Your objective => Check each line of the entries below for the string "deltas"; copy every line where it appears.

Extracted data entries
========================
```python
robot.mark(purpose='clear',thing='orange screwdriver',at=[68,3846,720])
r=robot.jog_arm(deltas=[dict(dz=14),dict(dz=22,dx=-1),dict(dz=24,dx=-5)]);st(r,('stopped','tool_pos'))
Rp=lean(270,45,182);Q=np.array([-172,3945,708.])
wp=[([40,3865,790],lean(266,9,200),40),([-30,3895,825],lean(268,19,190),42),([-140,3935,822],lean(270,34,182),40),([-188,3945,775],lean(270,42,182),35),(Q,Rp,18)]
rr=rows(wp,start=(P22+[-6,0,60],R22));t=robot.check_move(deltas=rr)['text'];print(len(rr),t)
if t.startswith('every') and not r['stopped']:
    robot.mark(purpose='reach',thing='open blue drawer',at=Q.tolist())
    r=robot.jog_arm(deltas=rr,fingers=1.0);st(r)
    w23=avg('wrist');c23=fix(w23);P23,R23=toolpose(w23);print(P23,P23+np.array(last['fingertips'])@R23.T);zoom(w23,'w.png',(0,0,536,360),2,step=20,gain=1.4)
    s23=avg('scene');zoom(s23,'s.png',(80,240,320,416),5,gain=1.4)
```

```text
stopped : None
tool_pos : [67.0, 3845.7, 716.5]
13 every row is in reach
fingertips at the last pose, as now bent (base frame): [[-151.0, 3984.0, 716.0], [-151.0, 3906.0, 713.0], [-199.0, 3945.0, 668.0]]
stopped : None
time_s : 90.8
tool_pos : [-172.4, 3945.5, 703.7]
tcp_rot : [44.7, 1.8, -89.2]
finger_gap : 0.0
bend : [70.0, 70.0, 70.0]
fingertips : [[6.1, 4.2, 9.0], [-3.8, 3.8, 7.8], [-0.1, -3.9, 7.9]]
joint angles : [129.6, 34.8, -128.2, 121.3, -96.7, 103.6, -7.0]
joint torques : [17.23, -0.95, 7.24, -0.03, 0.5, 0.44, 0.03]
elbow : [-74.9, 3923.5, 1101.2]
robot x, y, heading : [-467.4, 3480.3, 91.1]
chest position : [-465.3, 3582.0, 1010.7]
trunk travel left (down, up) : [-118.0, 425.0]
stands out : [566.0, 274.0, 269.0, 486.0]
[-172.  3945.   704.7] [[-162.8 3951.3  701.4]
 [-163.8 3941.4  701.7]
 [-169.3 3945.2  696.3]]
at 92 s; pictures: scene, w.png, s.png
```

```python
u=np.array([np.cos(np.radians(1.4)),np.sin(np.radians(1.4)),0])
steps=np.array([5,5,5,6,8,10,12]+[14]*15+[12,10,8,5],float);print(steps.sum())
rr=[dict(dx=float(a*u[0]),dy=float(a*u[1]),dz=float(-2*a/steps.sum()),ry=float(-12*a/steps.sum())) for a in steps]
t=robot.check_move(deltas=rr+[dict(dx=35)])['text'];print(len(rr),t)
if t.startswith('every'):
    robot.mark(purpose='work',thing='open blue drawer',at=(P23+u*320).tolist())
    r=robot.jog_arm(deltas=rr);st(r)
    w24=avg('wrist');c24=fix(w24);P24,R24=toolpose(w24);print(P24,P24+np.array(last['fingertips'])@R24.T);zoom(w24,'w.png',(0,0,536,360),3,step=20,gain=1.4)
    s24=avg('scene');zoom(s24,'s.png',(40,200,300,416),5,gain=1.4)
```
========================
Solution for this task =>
r=robot.jog_arm(deltas=[dict(dz=14),dict(dz=22,dx=-1),dict(dz=24,dx=-5)]);st(r,('stopped','tool_pos'))
rr=rows(wp,start=(P22+[-6,0,60],R22));t=robot.check_move(deltas=rr)['text'];print(len(rr),t)
    r=robot.jog_arm(deltas=rr,fingers=1.0);st(r)
t=robot.check_move(deltas=rr+[dict(dx=35)])['text'];print(len(rr),t)
    r=robot.jog_arm(deltas=rr);st(r)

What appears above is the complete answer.